NASA launches giant rover ‘curiosity’ to Mars
The world's biggest extra-terrestrial explorer, NASA's Curiosity rover, rocketed toward Mars on Saturday on a search for evidence that the red planet might once have been home to itsy-bitsy life.
It will take eight-and-a-half months for Curiosity to reach Mars following a journey of 354 million miles.
An unmanned Atlas V rocket hoisted the rover, officially known as Mars Science Laboratory, into a cloudy late morning sky.
A Mars frenzy gripped the launch site, with more than 13,000 guests jamming the space centre for NASA's first launch to Earth's next-door neighbor in four years, and the first send-off of a Martian rover in eight years.
The primary goal of the $2.5 billion mission is to see whether cold, dry, barren Mars might have been hospitable for microbial life once upon a time - or might even still be conducive to life now.
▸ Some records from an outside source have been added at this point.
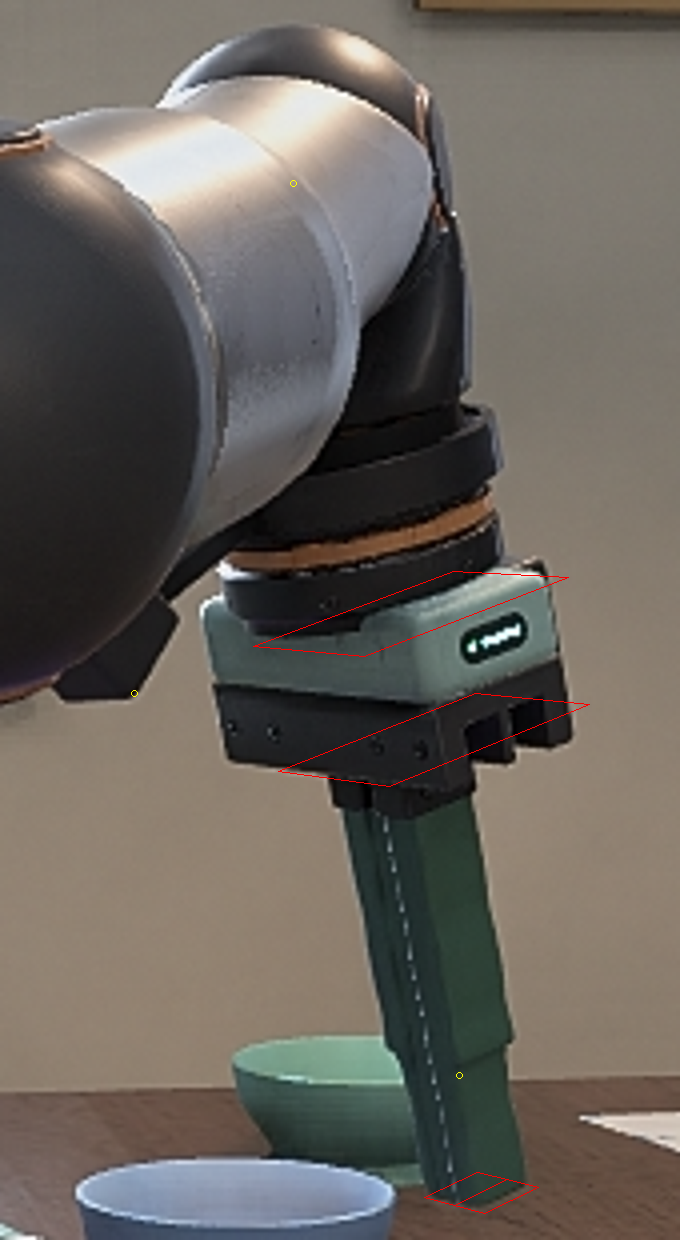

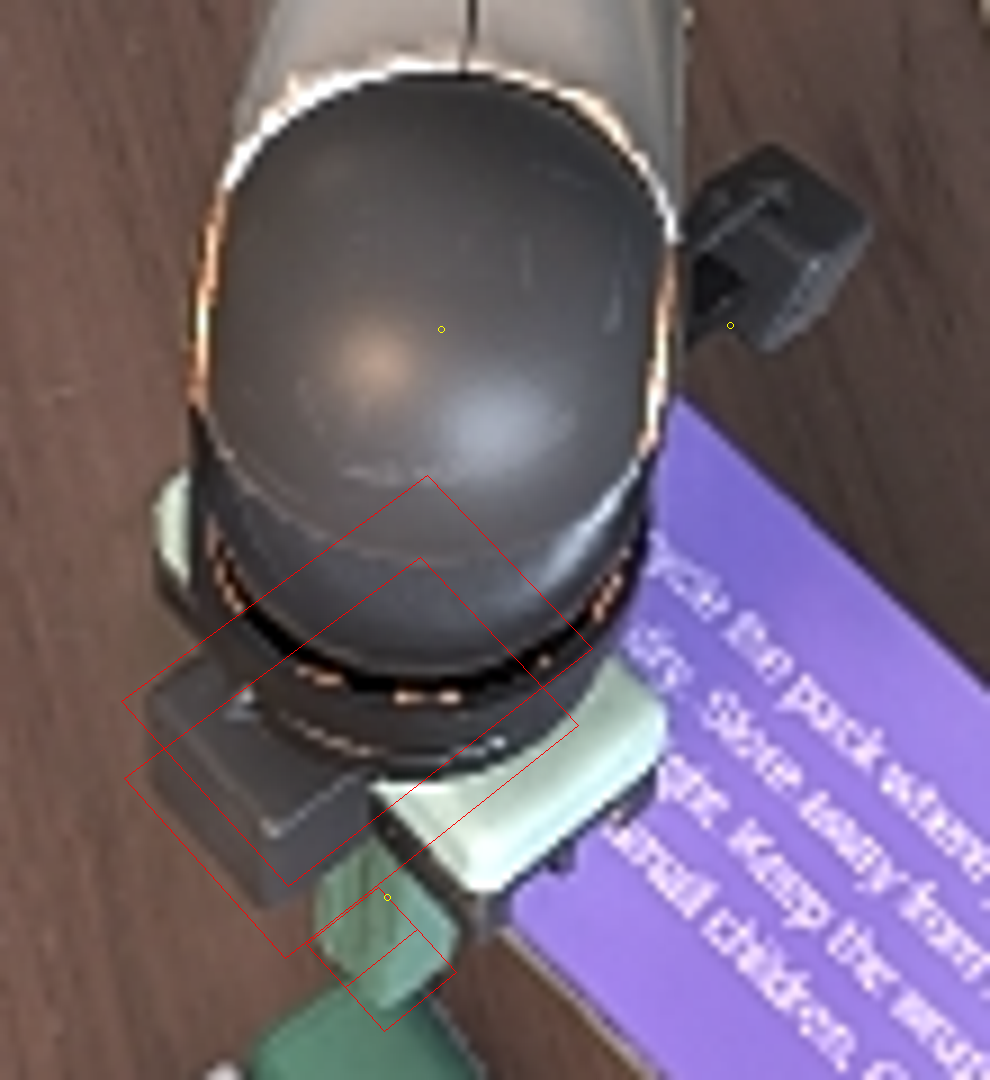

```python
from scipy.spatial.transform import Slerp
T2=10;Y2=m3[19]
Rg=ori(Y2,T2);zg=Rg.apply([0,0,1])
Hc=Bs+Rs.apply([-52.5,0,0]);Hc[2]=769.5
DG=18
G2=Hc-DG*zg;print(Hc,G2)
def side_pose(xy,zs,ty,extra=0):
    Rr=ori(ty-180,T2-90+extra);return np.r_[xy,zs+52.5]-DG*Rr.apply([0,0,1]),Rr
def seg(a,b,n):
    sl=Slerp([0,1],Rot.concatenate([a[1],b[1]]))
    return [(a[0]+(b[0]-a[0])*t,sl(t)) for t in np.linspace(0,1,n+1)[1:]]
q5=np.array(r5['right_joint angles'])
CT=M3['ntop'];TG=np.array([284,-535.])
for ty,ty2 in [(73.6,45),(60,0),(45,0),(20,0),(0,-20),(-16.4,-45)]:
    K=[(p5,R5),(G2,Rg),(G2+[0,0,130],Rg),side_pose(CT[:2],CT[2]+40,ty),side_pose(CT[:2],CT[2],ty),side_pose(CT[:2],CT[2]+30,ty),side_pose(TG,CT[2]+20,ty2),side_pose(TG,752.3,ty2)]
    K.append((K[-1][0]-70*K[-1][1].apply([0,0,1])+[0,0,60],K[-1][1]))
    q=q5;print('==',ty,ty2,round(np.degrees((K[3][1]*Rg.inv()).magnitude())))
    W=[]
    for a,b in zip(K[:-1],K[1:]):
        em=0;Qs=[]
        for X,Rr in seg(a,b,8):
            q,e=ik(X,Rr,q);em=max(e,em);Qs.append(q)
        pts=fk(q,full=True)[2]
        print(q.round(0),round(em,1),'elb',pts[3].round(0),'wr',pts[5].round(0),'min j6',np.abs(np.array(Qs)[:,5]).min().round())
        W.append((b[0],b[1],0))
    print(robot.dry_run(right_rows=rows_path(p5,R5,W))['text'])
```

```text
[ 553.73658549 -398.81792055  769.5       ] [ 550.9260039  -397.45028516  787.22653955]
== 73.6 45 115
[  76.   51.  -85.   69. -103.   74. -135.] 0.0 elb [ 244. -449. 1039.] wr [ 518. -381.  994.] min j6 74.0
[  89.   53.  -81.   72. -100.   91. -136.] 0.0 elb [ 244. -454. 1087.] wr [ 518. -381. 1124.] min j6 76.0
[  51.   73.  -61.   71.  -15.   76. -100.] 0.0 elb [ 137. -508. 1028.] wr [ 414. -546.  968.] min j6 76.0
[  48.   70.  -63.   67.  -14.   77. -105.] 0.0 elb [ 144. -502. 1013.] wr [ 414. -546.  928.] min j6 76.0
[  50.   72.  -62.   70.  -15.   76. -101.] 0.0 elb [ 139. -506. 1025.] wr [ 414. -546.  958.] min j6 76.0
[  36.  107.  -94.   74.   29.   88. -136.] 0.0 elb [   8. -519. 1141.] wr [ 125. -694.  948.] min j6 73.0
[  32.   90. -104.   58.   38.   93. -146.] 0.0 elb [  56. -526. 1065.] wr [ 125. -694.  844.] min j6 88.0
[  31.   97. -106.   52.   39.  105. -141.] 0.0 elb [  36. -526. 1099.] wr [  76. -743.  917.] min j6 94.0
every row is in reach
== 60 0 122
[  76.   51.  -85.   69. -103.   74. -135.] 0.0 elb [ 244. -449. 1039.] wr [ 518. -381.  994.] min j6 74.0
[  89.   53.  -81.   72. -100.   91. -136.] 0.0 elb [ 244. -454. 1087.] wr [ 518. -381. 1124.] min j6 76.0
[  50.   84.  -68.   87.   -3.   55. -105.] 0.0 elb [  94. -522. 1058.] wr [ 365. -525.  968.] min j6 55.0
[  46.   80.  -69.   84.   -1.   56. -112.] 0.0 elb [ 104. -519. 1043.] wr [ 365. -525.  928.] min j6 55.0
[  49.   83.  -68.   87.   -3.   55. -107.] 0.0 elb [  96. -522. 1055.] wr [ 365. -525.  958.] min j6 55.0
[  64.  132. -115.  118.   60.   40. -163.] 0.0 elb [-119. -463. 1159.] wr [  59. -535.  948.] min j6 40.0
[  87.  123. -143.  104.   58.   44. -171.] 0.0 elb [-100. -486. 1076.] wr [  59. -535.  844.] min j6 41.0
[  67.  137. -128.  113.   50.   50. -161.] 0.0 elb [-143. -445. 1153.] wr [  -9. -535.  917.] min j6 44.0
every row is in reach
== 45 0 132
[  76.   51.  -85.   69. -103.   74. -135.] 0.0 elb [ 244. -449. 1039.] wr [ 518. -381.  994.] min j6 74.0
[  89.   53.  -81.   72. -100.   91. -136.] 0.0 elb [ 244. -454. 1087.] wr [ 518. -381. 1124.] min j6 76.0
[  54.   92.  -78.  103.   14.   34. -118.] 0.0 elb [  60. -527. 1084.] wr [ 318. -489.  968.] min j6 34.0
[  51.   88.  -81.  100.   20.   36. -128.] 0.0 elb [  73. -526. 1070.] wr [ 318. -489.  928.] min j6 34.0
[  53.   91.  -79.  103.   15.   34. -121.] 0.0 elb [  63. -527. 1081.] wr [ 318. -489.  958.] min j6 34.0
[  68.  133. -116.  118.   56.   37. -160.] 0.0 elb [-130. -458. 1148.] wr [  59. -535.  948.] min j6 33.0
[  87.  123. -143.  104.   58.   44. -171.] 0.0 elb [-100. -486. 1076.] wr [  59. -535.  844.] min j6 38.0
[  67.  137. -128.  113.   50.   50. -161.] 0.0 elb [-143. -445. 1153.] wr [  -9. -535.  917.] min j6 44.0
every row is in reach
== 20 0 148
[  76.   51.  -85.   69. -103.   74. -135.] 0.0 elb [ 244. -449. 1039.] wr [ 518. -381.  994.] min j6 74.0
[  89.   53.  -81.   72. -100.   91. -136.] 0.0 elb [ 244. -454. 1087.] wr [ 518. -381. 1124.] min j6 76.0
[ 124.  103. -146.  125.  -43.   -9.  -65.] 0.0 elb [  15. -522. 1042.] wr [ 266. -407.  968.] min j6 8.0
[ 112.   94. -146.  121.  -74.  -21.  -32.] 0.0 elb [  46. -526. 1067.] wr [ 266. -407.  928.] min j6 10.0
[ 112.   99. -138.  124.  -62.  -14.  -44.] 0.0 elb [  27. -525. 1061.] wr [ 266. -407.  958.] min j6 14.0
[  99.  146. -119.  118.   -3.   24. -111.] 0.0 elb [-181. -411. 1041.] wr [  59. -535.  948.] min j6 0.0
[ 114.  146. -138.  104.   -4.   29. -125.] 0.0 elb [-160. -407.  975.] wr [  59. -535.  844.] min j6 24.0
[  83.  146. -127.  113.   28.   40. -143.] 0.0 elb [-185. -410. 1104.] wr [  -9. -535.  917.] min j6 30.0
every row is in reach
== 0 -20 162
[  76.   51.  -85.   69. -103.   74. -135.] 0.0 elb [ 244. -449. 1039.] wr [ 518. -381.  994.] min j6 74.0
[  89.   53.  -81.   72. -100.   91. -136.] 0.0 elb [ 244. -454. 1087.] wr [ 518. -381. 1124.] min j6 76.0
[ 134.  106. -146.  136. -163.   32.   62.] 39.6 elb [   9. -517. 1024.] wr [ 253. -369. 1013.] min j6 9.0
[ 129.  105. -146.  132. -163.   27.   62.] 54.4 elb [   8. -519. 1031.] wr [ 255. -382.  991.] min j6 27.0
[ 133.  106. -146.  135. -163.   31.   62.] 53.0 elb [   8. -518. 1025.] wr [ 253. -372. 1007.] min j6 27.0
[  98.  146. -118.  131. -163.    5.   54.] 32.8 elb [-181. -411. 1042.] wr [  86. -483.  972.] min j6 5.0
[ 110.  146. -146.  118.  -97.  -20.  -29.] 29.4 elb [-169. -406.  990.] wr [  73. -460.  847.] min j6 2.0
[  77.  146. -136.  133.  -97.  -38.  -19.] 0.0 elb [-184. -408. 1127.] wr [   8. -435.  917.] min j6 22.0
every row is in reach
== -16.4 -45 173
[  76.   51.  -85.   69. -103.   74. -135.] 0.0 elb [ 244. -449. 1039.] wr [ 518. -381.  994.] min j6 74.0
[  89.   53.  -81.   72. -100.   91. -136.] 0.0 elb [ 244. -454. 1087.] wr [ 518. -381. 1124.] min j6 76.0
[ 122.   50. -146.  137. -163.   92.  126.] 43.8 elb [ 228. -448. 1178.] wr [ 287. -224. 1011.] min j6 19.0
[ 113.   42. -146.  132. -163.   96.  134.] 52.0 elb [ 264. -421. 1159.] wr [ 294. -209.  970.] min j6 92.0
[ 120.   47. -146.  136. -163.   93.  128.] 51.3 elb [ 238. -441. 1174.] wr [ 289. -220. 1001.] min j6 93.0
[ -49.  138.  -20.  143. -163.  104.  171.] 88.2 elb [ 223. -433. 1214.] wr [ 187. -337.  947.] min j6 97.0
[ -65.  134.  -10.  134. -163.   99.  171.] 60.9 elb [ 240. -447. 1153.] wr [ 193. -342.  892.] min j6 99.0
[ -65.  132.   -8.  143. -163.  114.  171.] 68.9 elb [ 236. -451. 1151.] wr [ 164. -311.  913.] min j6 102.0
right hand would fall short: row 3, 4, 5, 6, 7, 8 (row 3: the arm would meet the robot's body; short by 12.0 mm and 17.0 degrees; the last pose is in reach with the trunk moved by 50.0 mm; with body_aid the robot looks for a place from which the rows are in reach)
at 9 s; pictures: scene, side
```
No actual life detectors are on board; rather, the instruments will hunt for organic compounds.
Curiosity's 7-foot arm has a jackhammer on the end to drill into the Martian red rock, and the 7-foot mast on the rover is topped with high-definition and laser cameras. No previous Martian rover has been so sophisticated or capable.
With Mars the ultimate goal for astronauts, NASA also will use Curiosity to measure radiation at the red planet. The rover also has a weather station on board that will provide temperature, wind and humidity readings; a computer software app with daily weather updates is planned.
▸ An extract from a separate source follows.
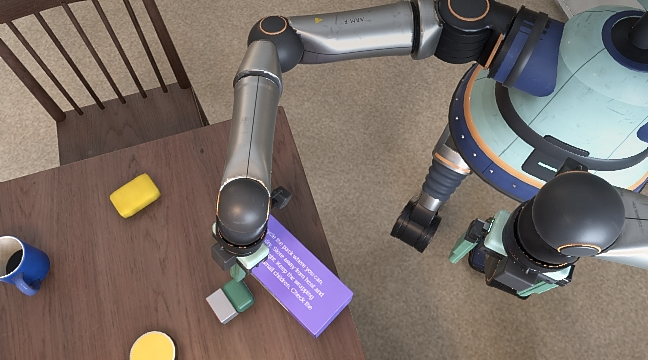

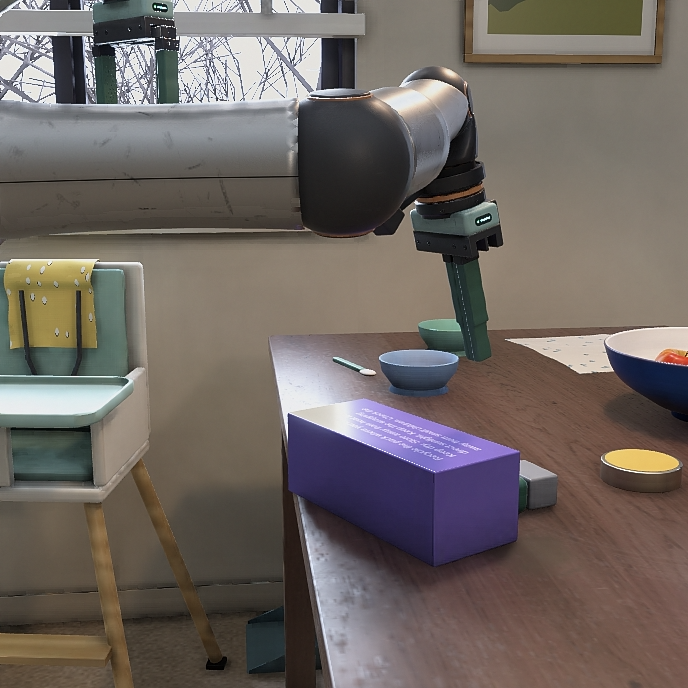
The world has launched more than three dozen missions to the ever-alluring Mars, which is more like Earth than the other solar-system planets. Yet fewer than half those quests have succeeded.
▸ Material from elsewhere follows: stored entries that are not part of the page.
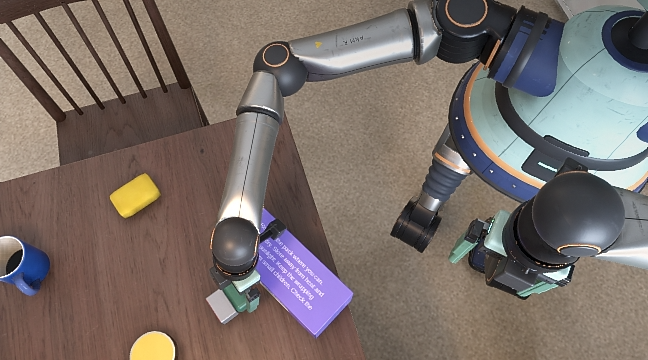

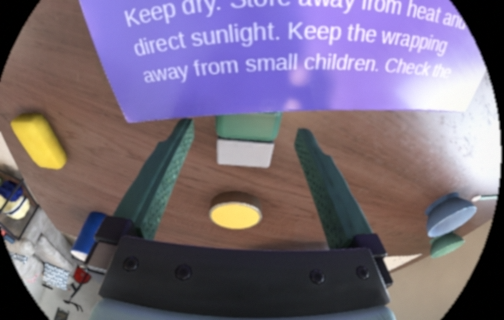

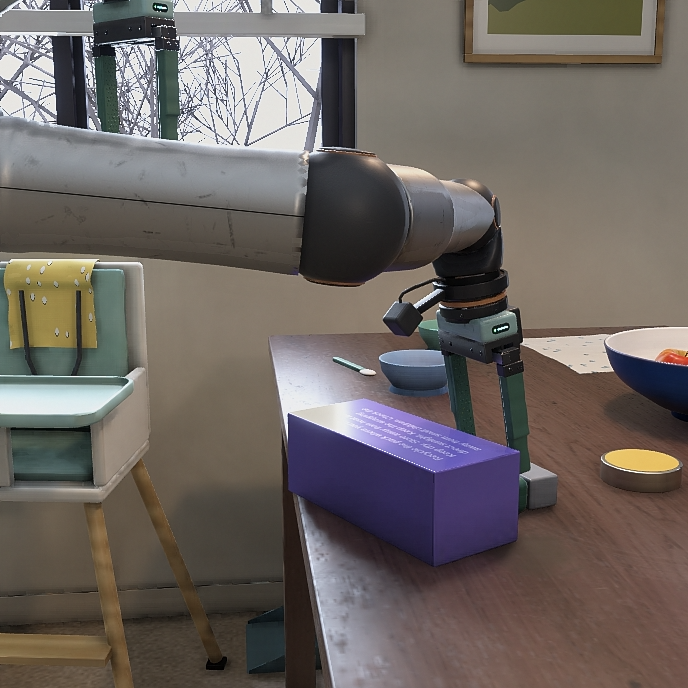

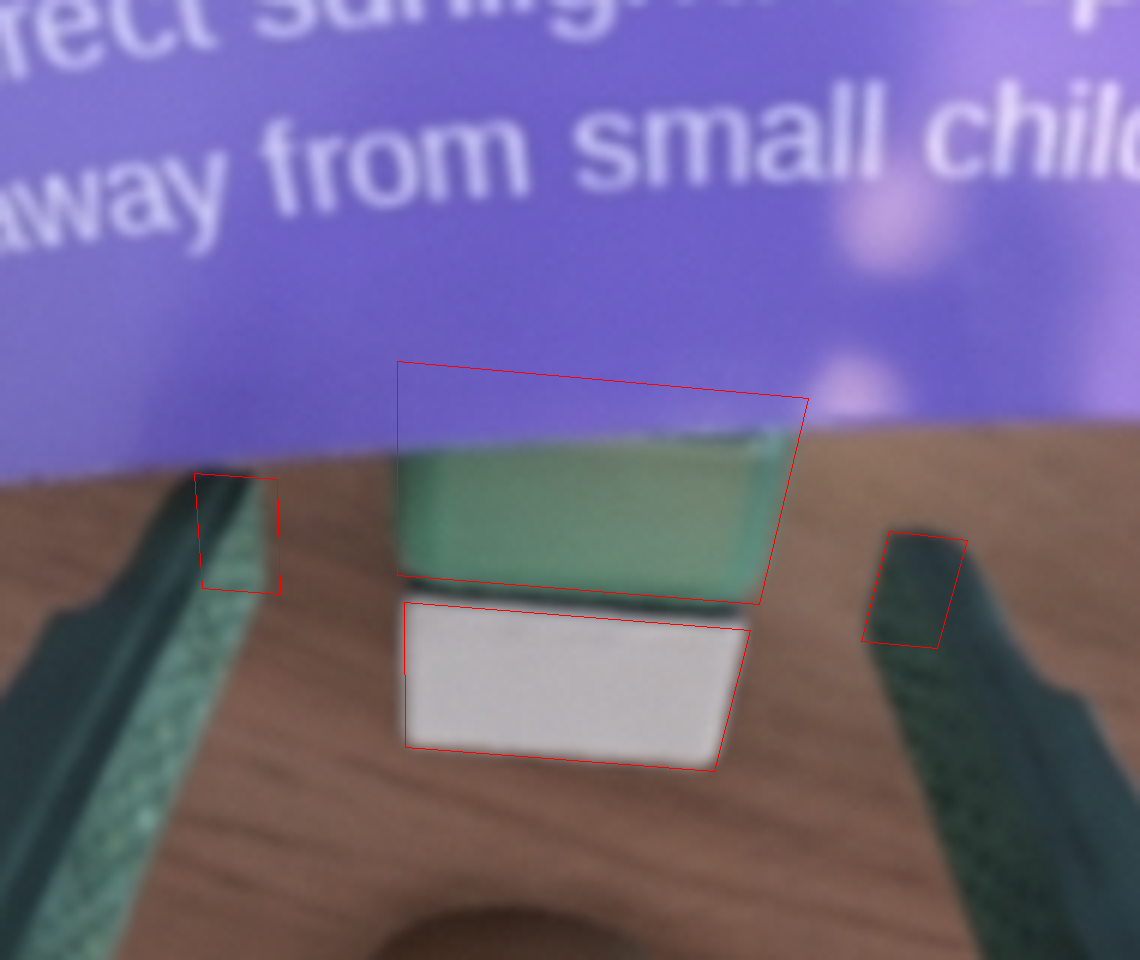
Curiosity's arrival next August will be particularly hair-raising.
In a spacecraft first, the rover will be lowered onto the Martian surface via a jet pack and tether system similar to the sky cranes used to lower heavy equipment into remote areas on Earth.
Curiosity is too heavy to use air bags like its much smaller predecessors, Spirit and Opportunity, did in 2004. Besides, this new way should provide for a more accurate landing.
Astronauts will need to make similarly precise landings on Mars one day.
Curiosity will spend a minimum of two years roaming around Gale Crater, chosen as the landing site because it's rich in minerals.
Scientists said if there is any place on Mars that might have been ripe for life, it would be there.